In an address to the Roadmap Recovery Team, the Prime Minister admitted that the country has been underperforming and failing to utilise technology as a means to accelerate development. It was at this meeting that he accepted a recommendation for the adoption of a unique e-identity card for every citizen.
The idea came from Michael Annisette, general secretary of NATUC and president of the SWWTU. I must admit that during my many years of encounters with this union leader I have found Mr Annisette one of the best-read and strategically astute activists in his field. He possesses an intuitive and probing mind with the ability to fashion creative solutions, while others remain stuck in outdated dogma and rhetoric. So I was not surprised that such a recommendation would come from this gentleman.
The concept of e-identity cards comes from the Republic of Estonia. Almost every citizen has a unique e-identity card. The card is used to access and/or amend individuals' data online, for e-voting, and is a legally accepted form of e-signature. They can use the card to apply for health care, for electronic banking, signing contracts, public transit, encrypting e-mail and voting. Estonia offers over 600 e-services to citizens and 2,400 to businesses. Its e-government cloud boasts that it is a platform which helps to convert public services into flexible e-solutions.
In all, 99 per cent of public services are available online except for marriages, divorces and real-estate transactions. Ninety-eight per cent of all tax declarations are filed online. Personal health records can be accessed anywhere in the country.
Think about all the time and money being saved and ease of getting things done. This new paradigm will certainly drive higher levels of societal sophistication and inter relationship efficiency. The majority of the State’s services are digitised. Citizens will surely benefit from such a system because of the speed and ease of accessing government services. It will reduce visits to government offices to submit applications, as these will be now fully accessible online.

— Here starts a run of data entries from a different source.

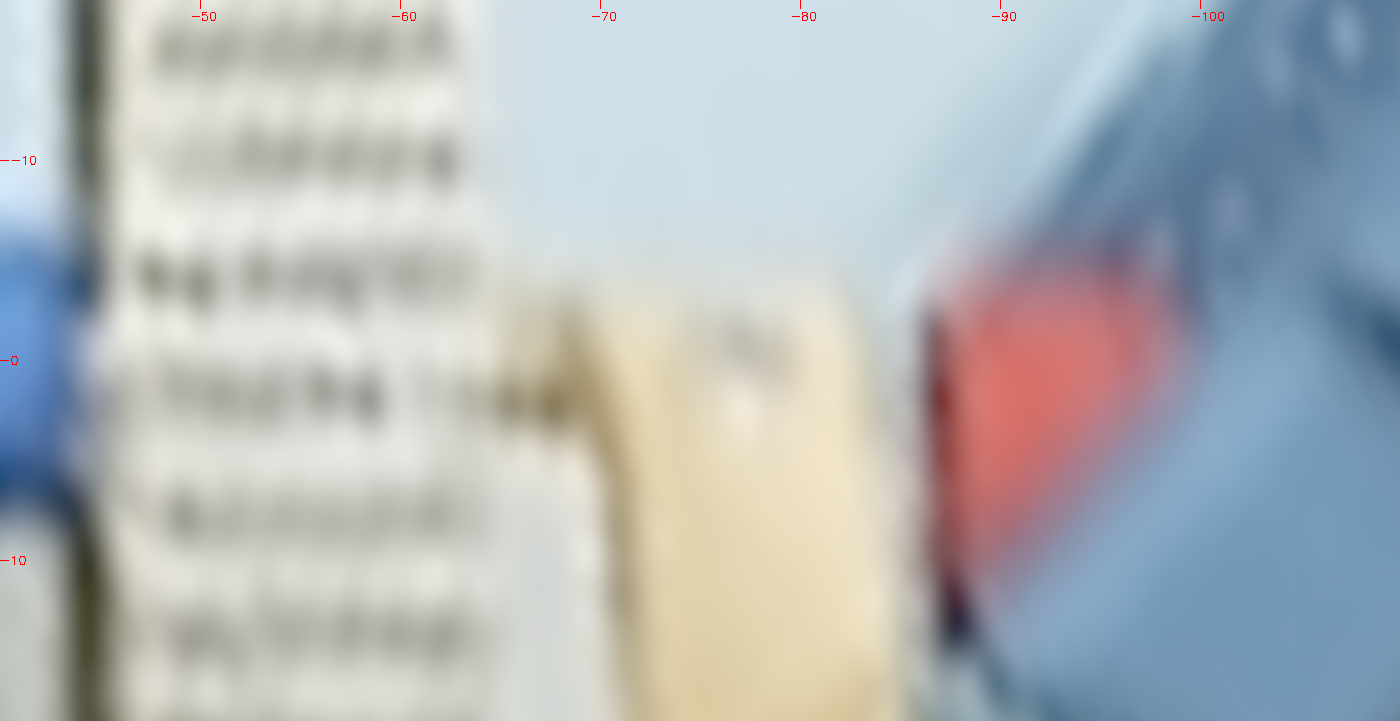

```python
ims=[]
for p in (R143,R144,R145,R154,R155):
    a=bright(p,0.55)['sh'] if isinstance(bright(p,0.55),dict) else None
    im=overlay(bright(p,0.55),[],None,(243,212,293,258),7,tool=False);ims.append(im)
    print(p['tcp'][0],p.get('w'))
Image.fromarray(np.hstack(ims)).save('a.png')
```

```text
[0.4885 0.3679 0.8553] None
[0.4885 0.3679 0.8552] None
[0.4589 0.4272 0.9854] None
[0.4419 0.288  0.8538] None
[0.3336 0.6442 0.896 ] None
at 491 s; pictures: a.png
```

Imagine for example the entire process of registering a business, and not having to leave home/work to go to Legal Affairs Office, line up to get a take a number to wait for a CSR for a stub before you get to another line to make a payment – just for the initial stage of a business name approval. Then not having to do that again to actually submit the registration documents.
Government will have real-time data (employment/unemployment, social services needs, police records etc), some of which can be publicly accessible. Employers can check previous employment history and police records on employees or prospective candidates. Employees can apply for and check on their NIB contributions, file taxes, renew national identifications online and not have to visit any public buildings.
Estonia started e-voting as early as 2005, and by 2017, 30 per cent voters cast their votes electronically. Such a system would be compliant with our new social distancing requirements, especially as we prepare for our upcoming election.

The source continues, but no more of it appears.